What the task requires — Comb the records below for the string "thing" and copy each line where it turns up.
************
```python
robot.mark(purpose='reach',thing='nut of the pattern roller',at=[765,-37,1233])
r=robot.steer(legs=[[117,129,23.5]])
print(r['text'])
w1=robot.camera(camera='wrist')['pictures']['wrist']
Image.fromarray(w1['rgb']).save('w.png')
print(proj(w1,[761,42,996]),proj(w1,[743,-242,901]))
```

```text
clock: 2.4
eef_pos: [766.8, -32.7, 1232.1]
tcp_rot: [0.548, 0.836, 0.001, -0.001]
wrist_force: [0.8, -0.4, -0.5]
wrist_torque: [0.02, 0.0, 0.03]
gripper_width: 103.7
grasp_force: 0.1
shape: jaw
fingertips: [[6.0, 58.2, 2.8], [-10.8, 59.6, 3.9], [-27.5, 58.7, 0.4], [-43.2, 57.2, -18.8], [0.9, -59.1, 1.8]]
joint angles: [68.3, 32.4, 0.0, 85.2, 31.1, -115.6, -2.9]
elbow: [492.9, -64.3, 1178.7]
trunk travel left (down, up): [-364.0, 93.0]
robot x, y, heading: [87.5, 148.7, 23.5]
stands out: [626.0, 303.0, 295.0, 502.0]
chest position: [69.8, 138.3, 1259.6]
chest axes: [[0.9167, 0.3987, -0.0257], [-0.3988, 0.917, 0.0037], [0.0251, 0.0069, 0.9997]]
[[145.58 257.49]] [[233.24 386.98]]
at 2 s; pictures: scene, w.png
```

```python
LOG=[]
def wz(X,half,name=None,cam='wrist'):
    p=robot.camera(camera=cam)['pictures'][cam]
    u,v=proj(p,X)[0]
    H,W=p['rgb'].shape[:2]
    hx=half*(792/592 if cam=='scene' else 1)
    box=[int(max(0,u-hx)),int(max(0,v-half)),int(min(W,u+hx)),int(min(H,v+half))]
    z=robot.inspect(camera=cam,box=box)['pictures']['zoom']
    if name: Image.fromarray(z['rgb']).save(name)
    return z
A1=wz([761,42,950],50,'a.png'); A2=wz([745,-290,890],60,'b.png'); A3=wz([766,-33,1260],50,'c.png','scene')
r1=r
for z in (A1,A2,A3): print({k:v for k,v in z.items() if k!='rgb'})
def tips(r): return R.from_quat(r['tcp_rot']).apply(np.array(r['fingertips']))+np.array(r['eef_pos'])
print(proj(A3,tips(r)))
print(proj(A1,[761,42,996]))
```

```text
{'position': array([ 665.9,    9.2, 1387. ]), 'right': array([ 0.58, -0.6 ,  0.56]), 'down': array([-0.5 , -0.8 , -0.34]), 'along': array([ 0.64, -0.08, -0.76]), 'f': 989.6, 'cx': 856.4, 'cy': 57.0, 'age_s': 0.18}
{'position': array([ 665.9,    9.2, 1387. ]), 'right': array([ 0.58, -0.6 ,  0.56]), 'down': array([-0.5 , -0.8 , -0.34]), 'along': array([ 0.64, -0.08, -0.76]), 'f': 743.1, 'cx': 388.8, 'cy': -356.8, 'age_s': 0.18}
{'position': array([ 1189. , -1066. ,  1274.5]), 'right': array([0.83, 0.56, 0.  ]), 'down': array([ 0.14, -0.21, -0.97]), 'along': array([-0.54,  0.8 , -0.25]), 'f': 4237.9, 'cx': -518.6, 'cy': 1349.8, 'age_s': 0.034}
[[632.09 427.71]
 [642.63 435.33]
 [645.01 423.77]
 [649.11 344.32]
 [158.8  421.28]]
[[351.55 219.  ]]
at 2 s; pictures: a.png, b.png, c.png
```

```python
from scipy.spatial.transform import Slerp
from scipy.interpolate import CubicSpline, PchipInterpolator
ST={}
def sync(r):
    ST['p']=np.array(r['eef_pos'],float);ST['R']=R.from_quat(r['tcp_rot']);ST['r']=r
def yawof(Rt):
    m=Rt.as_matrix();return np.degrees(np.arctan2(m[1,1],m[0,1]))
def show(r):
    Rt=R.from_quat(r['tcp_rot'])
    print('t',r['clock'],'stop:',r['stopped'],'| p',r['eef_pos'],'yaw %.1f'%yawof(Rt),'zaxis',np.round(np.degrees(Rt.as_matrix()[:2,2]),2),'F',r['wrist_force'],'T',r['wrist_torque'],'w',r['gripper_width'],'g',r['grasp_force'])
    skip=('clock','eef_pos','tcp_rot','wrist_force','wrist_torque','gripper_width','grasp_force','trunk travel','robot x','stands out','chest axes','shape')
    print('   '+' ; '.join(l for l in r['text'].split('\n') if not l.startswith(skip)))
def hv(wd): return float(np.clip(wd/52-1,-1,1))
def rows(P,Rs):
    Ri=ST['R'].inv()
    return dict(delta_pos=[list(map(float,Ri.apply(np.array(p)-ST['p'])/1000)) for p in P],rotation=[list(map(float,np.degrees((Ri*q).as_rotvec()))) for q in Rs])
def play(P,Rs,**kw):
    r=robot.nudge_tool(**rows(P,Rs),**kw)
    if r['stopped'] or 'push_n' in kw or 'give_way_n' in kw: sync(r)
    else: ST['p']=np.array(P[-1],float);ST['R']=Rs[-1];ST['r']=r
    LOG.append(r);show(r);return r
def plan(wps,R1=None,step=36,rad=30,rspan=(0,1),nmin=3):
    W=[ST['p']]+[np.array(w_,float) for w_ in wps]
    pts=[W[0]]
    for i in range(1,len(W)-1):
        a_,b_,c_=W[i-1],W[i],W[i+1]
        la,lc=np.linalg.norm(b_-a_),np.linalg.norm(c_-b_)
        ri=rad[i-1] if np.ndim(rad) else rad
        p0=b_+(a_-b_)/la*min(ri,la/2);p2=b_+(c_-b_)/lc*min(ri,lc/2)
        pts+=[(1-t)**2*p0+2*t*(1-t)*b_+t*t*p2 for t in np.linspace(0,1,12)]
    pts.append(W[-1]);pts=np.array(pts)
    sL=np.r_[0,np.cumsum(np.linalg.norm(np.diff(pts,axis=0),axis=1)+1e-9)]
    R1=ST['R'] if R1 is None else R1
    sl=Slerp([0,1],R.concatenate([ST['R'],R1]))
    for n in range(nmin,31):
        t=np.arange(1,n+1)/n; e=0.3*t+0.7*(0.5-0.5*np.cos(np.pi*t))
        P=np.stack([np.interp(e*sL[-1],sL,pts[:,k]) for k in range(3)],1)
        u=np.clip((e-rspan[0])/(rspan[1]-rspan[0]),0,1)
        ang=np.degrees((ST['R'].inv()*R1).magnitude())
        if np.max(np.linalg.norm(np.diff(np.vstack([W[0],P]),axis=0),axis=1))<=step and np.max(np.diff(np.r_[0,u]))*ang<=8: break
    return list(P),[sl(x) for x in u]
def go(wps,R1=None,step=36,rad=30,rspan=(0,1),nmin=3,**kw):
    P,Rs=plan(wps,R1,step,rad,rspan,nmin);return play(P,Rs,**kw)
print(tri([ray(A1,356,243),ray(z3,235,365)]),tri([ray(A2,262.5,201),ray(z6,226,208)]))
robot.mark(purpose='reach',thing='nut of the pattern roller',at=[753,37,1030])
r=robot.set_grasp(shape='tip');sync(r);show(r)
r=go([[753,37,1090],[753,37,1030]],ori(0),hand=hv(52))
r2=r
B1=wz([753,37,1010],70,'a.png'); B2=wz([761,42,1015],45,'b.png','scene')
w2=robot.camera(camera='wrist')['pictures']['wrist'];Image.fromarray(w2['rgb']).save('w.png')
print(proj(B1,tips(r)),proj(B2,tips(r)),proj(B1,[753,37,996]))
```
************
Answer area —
robot.mark(purpose='reach',thing='nut of the pattern roller',at=[765,-37,1233])
robot.mark(purpose='reach',thing='nut of the pattern roller',at=[753,37,1030])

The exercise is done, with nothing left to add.